Curriculum Vitae
Masaru Yao received Ph.D. in physical organic chemistry at Keio University (Japan) in 2005. During the Ph.D. course, he was engaged in the study of Langmuir-Blodgett film and molecular magnetism, and synthesized various novel heterocyclic compounds. After that he started to study battery materials for use in nickel/metal-hydride batteries, lithium ion batteries, and electric double layer capacitors in the National Institute of Advanced Industrial Science and Technology (AIST). He is now a senior research scientist at the Research Institute of Electrochemical Energy, Department of Energy and Environment, AIST. His research interest includes the design and synthesis of organic materials for use in rechargeable batteries. He has published more than 20 papers in the field of organic battery since 2010 and have reported a dozen of molecule-based active materials.
Abstract
Design for long cycle-life quinone-type active materials by oligomerization
As a candidate category of minor-metal free electrode materials for use in rechargeable lithium batteries, we have focused on a series of low-molecular-weight quinone derivatives [1]. These compounds have high theoretical capacity based on their multi-electron transfer reactions; however, they often show poor cycle-stabilities. One of the reasons for the capacity fade is believed to be the dissolution of redox active molecules into the electrolyte solution.
To suppress the dissolution, we found that the oligomerization of the redox active units is an effective way.

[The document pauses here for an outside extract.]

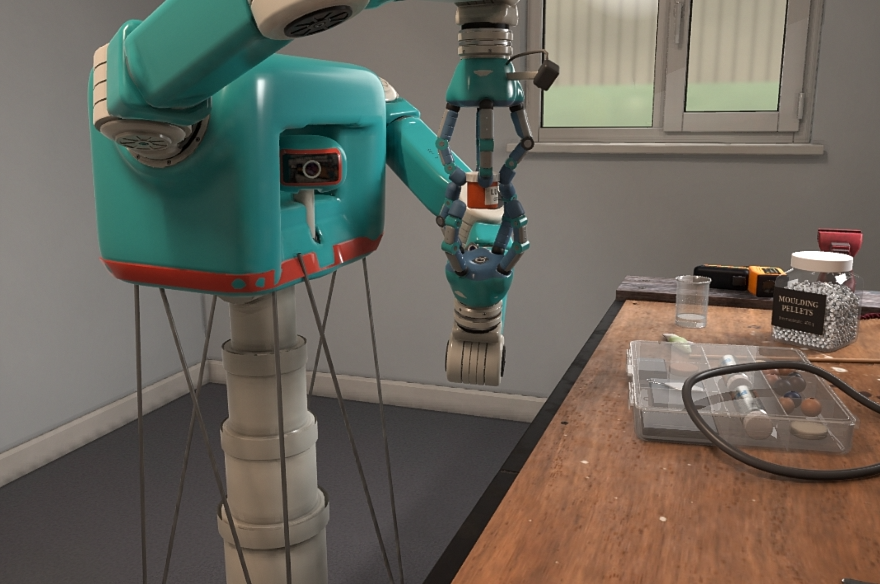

For example, in the case of the anthraquinone (AQ) derivatives, a fused molecule or acetylene-unit-connected oligomers, which have a lower solubility, exhibits a longer cycle-life than the AQ monomer [2]. A similar result was also observed for the naphthazarin (5,8-dihydroxy-1,4-naphthoquinone) derivatives exhibiting high discharge capacities of about 400 mAh/g [3] as shown in the figure below.

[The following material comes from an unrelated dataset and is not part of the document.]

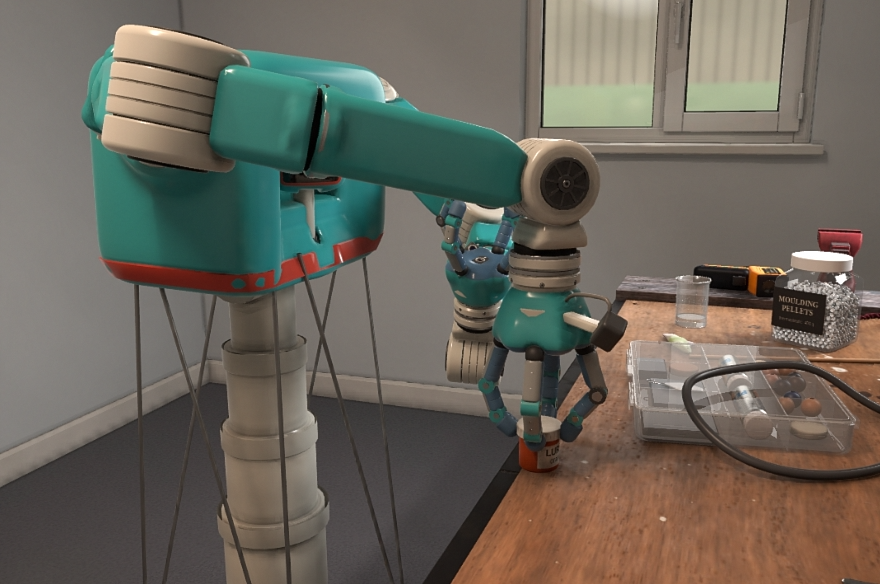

A quantum chemistry calculation revealed that the intermolecular binding energy becomes a few times higher by the oligomerization than that of the monomer. The estimated binding energy values (80-120 kJ/mol) for the oligomers are comparable to the level of the covalent bonding (100-300 kJ/mol), which would be beneficial to suppress the dissolution of the organic active materials into the electrolyte solutions.
Our finding in this study will be a guide to design a novel organic compound showing a high capacity and good cycling performance.
References
- M. Yao, H. Senoh, S. Yamazaki, Z. Siroma, T. Sakai, K. Yasuda, J. Power Sources, 2010, 195, 8336-8340.
- M. Yao, S. Yamazaki, H. Senoh, T. Sakai, T. Kiyobayashi, Mater. Sci. Eng., B, 2012, 177, 483-487.
- M. Yao, H. Ando, T. Kiyobayashi, N. Takeichi, The 57th Battery Symposium in Japan, 2016, #3A09.